May 19, 2023

The Importance of Continuous Verification

Table of Contents

Connecting observability and logging tools to your production release process is powerful. With machine learning, you can identify when error rates or metrics are unsatisfactory, quickly initiating a rollback. This approach can significantly reduce the risk of change.

An existential question for any engineer with deployment responsibility is “when is your deployment over?”. Digging into that question, an immediate follow up would be “what are you deploying?”. In the Kubernetes world, some might draw the line as when the Readiness Probe is complete.  Application centric views might be when the first set of transactions are successful or their transactional boundaries are crossed. Certain architectural thought is that the deployment is over when the next deployment goes in. 
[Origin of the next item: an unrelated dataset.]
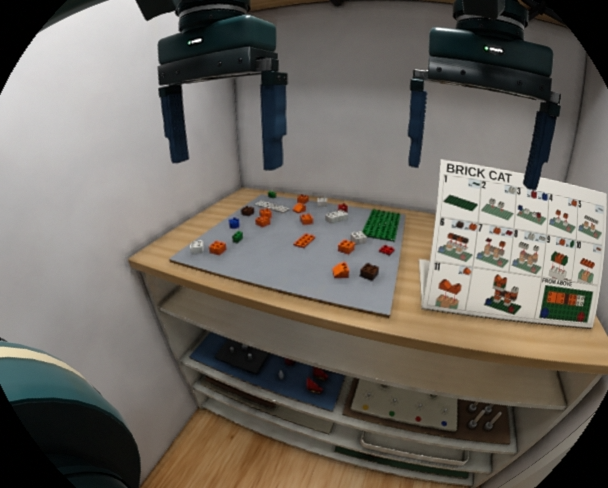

Regardless where you fall in that spectrum, there is a common thread that binds all of the approaches. There is some sort of validation that has to occur. From an engineer hitting their newly updated endpoint to validate that the change has gone in, to SREs interrogating the observability stack, validation has to occur to make the judgment call. 

Judgment Call(s)

The go or no-go decision has become more complex in modern software delivery teams. This is because of usually a lack of an absolute failure. If there was an absolute failure, for example the deployment failed to start, the call to action can be pretty quick; a rollback would ensue almost immediately. Though with the scrutiny of modern software delivery and rise in more atomic microservices, deployments in the form of the application just starting can be expected to be initially successful in production. This lack of a major event makes finding the root cause in line with the adage “there is no root cause”. 

Site Reliability Engineering is about finding the needle in the haystack, before the needle was placed in the haystack. Closely interrogating the myriad of observability, monitoring, and logging tools looking for trending towards failure is not an easy process. Having a dedicated SRE for every deployment analyzing this data can be costly. This is why Harness has created Continuous Verification (CV) to do this analysis on your behalf.
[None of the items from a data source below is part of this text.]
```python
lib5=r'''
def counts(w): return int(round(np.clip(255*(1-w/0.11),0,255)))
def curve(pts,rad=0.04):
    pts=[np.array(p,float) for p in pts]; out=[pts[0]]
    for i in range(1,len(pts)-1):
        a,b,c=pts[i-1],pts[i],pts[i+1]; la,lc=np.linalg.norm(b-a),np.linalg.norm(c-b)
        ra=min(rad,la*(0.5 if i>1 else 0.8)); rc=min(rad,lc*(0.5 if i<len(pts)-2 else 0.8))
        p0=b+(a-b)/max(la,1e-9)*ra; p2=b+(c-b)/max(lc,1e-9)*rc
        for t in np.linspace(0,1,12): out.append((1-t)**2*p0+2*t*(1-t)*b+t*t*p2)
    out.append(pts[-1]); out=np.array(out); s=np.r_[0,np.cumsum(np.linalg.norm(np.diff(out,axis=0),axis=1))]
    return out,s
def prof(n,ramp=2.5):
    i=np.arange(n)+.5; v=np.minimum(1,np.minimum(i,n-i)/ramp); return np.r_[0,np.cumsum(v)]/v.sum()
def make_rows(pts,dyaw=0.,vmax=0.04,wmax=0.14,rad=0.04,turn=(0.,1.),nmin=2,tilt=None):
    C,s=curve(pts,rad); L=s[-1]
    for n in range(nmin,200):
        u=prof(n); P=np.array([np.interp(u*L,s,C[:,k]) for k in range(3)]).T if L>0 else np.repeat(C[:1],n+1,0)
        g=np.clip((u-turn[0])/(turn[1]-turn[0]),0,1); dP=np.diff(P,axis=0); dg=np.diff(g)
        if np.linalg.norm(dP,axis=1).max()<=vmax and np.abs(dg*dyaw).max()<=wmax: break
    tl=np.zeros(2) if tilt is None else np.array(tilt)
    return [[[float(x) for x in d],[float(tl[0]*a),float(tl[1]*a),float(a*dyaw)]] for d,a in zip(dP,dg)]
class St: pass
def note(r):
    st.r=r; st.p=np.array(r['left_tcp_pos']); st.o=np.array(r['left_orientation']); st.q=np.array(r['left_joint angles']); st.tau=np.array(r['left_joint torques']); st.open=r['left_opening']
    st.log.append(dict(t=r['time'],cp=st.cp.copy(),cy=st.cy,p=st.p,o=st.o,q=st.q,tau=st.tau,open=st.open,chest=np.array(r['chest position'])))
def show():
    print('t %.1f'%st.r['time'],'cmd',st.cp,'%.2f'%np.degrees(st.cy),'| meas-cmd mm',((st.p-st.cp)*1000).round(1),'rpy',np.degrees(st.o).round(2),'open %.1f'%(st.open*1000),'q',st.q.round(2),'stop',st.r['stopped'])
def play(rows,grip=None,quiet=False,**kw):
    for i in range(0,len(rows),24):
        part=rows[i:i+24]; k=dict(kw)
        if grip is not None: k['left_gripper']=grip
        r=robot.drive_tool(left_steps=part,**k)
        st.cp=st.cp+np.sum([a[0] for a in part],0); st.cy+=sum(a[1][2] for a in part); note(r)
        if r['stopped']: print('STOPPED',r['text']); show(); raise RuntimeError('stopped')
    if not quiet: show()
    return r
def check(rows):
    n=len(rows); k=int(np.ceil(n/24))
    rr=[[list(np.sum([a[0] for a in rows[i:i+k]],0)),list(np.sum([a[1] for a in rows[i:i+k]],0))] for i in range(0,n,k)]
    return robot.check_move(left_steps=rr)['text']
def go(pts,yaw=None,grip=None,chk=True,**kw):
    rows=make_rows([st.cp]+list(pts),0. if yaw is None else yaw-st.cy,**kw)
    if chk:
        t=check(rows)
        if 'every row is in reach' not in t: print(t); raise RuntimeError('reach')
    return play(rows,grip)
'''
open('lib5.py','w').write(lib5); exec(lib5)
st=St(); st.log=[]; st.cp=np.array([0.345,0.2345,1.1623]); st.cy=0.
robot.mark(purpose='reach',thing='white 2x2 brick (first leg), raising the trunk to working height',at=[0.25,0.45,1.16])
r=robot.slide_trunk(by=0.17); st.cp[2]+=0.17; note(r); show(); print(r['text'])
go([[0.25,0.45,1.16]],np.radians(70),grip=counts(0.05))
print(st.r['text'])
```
What is Continuous Verification?

Continuous Verification is Harness’s deployment verification. Included as part of your free or paid Harness Continuous Delivery subscription, Continuous Verification validates your deployments with your observability, monitoring, and logging tools and platforms. 

By adding a Verify Step to your Harness Pipeline, you can allow Harness to query a Health Source or Health Sources such as Prometheus, Datadog, Splunk, AppDynamics, or even a Custom Health Source, to help make a judgment call on your behalf. Can look at the more exhaustive list in the CV documentation.

Continuous Verification analyzing a Prometheus Metric

Continuous Verification is integrated into your Harness Pipeline. You do have the ability to allow Harness to take automatic action on your behalf or enact a Failure Strategy that is supported by the Harness Pipeline such as a manual intervention.

Continuous Verification analyzing log data

Continuous Verification can work in conjunction with your deployment strategy. For example if executing a Canary Deployment, CV can analyze the canary phases before proceeding on. 

Continuous Verification to match your deployment strategy.

Getting Continuous Verification enabled on your Pipeline is an important step to achieving resiliency goals with your deployments.

Why is Continuous Verification Important?

Combining two engineering sayings, first “quality is everyone’s responsibility” and “slowness is the new down” will produce a third saying, “reliability is everyone’s responsibility”. Your Continuous Delivery Pipeline is a culmination of expertise across multiple disciplines. Having an SRE manually verify every deployment is not scalable thus having a system to assist with the most arduous tasks in validation will allow you to scale. SRE expertise can be consistently and systematically applied in your Delivery Pipeline with Continuous Verification. 

Change inherently brings risk and can be a risk to reliability. Even slight blips in reliability can cause reputation damage and revenue loss. Though innovation requires change and balancing innovation and reliability is a paradox many engineers face. With Continuous Verification, adding a layer of systemic verification and validation allows for change to push forward with the ability to baseline what is or was normal. 

Having verification and validation as part of your pipeline is crucial. Even if you are not using Harness for your Delivery Pipelines, leveraging something like Spinnaker’s Kayenta or Argo’s Rollout Analysis should be leveraged if using either of those two tools. Harness’s Continuous Verification is designed for ease of use and flexibility no matter which deployment strategy you take, trying CV out is a great first step.  

Get Started with Harness Continuous Verification

To get started with Harness Continuous Verification, check out this tutorial on Harness Developer Hub which goes through verifying a Kubernetes deployment using Prometheus. Since “reliability is everyone’s responsibility”, adding a Verification Step to your Harness Pipeline is a prudent step and included as part of your Harness CD subscription (Sign Up Here). Take a look at the tutorial and get further on the reliability journey, today.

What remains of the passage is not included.